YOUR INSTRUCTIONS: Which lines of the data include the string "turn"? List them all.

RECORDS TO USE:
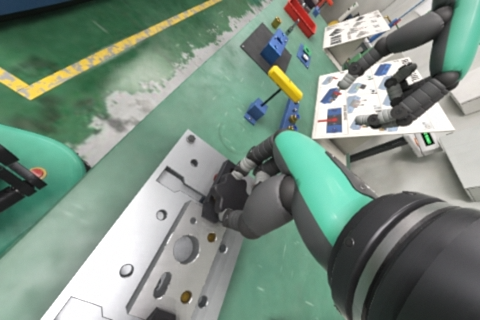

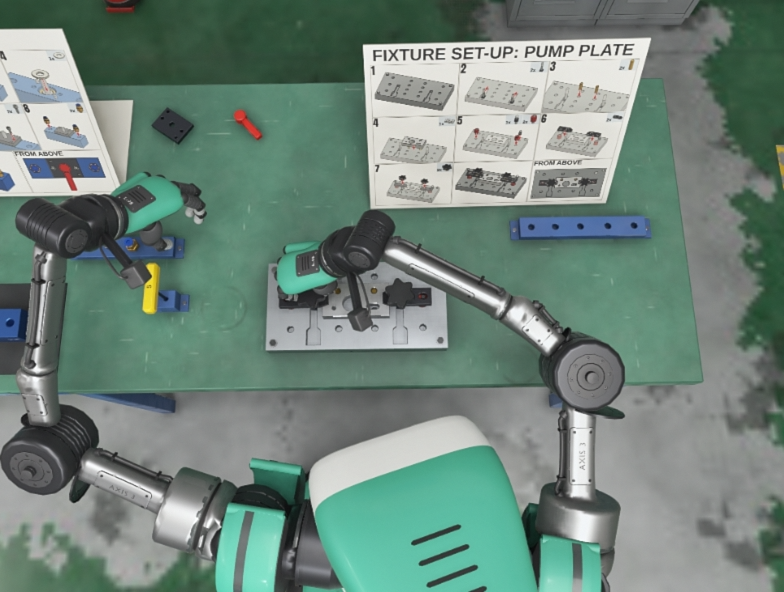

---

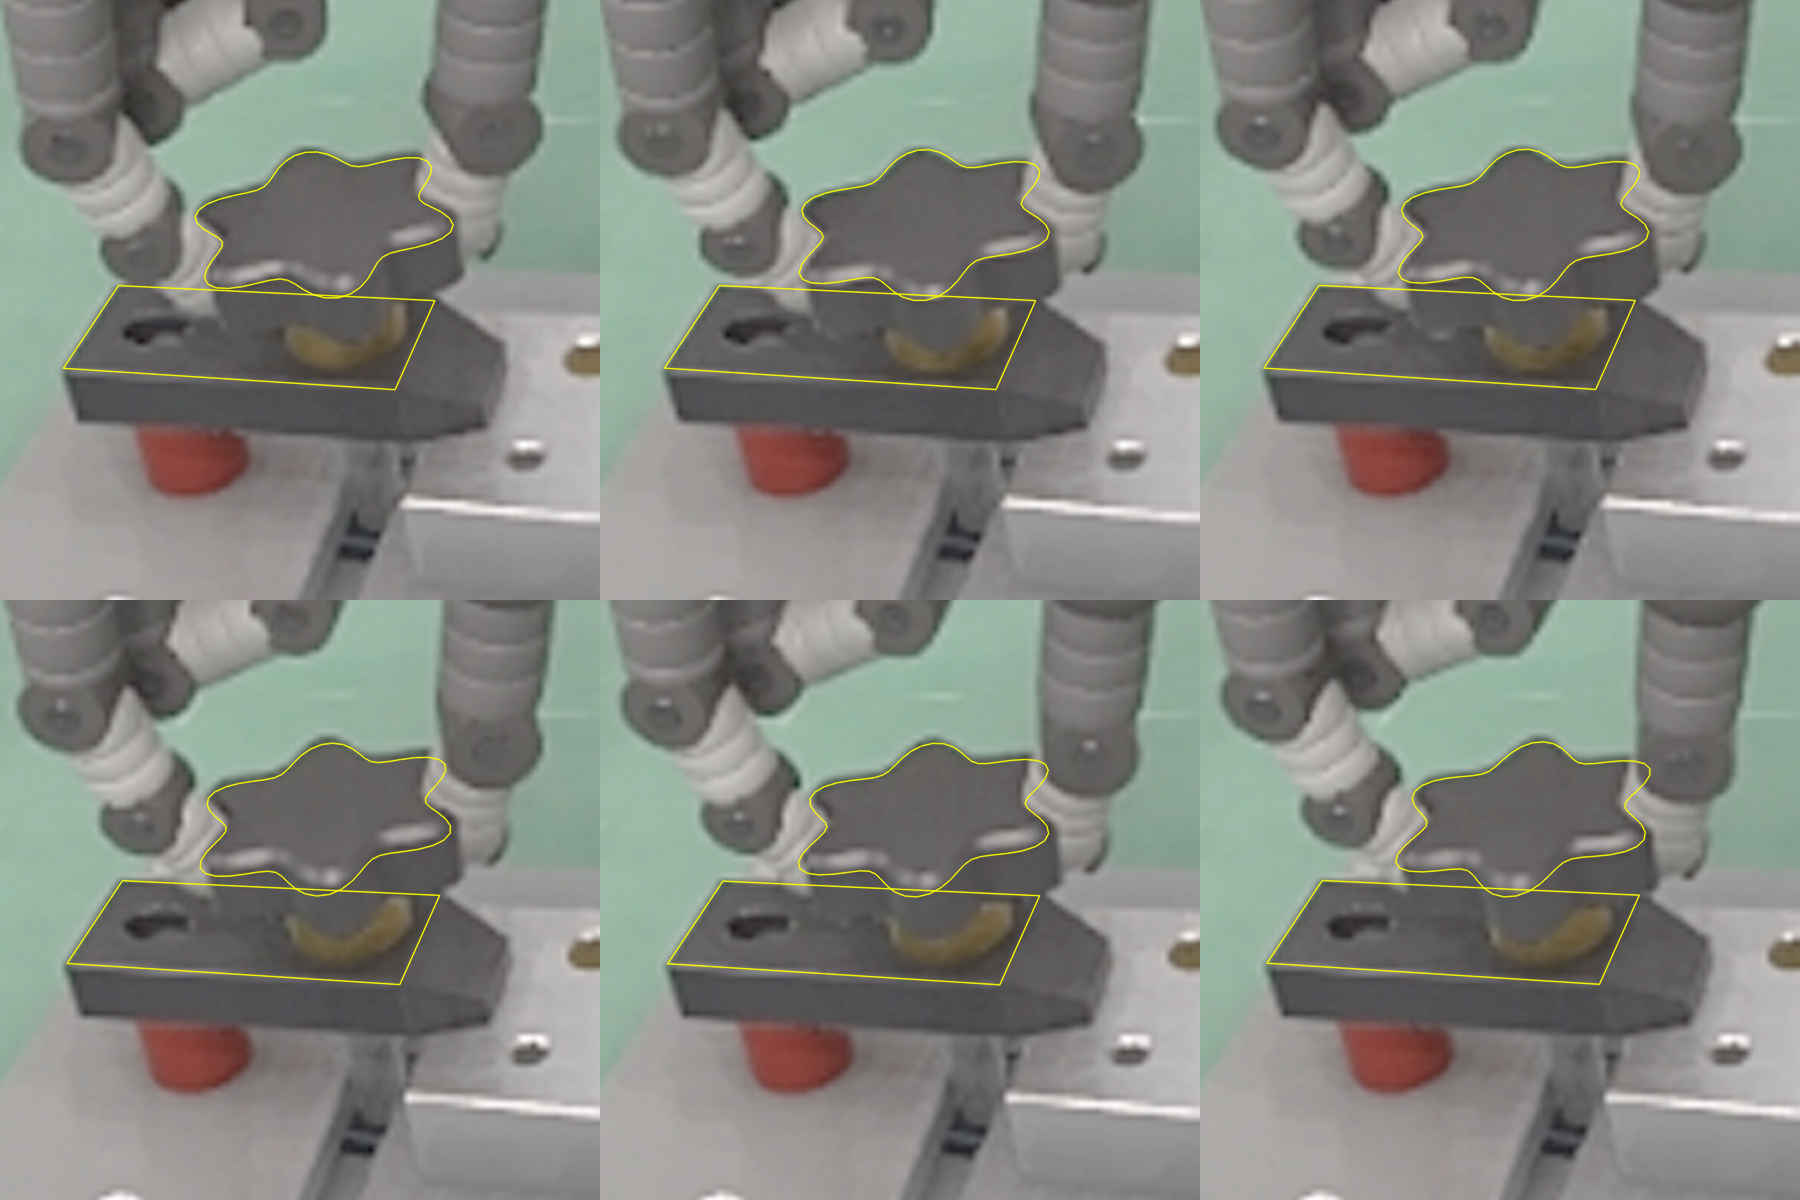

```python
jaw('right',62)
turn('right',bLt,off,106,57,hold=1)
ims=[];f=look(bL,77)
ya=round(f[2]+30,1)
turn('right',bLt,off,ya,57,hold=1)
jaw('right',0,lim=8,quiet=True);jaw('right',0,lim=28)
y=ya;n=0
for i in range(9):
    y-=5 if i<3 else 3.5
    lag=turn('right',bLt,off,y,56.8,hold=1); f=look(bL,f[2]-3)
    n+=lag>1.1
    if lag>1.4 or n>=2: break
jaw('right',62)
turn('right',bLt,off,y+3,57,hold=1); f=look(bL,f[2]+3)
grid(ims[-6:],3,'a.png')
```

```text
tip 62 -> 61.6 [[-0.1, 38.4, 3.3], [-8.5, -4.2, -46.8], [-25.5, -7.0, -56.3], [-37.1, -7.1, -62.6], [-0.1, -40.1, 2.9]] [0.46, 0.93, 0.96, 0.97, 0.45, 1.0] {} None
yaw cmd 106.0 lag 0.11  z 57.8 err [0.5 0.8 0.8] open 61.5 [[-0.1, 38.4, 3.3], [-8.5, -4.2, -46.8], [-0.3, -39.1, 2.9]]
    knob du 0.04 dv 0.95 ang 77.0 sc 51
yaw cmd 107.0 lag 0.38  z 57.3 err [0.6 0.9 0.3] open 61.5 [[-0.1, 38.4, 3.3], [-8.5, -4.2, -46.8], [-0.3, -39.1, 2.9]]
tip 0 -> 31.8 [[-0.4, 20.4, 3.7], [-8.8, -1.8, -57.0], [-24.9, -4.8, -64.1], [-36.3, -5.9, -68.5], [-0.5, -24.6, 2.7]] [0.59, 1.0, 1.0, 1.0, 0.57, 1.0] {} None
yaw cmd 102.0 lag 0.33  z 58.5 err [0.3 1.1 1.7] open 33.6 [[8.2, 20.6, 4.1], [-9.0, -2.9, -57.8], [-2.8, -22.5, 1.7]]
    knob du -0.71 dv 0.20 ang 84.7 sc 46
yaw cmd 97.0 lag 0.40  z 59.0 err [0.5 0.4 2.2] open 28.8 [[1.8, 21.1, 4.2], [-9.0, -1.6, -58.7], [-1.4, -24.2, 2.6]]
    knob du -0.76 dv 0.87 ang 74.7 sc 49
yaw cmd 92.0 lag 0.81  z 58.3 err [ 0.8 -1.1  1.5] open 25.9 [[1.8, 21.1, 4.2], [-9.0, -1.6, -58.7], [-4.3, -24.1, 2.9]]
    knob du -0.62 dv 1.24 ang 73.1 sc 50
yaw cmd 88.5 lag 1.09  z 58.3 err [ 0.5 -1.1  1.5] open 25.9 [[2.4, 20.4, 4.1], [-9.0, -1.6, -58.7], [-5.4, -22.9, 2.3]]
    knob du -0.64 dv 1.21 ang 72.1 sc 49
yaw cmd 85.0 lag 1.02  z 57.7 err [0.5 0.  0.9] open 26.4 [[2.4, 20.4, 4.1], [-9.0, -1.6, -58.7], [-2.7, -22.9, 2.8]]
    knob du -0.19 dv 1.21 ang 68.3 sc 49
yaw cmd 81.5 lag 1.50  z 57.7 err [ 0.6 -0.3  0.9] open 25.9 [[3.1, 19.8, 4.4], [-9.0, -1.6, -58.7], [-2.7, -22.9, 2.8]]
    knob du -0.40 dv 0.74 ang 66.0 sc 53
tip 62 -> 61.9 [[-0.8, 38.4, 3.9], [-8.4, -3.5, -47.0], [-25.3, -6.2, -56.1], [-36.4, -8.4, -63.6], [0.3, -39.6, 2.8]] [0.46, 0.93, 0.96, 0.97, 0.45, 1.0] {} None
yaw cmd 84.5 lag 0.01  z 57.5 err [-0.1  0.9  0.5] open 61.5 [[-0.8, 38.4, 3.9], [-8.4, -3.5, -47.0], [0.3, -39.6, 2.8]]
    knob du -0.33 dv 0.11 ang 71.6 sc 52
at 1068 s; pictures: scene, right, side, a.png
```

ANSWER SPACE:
turn('right',bLt,off,106,57,hold=1)
turn('right',bLt,off,ya,57,hold=1)
    lag=turn('right',bLt,off,y,56.8,hold=1); f=look(bL,f[2]-3)
turn('right',bLt,off,y+3,57,hold=1); f=look(bL,f[2]+3)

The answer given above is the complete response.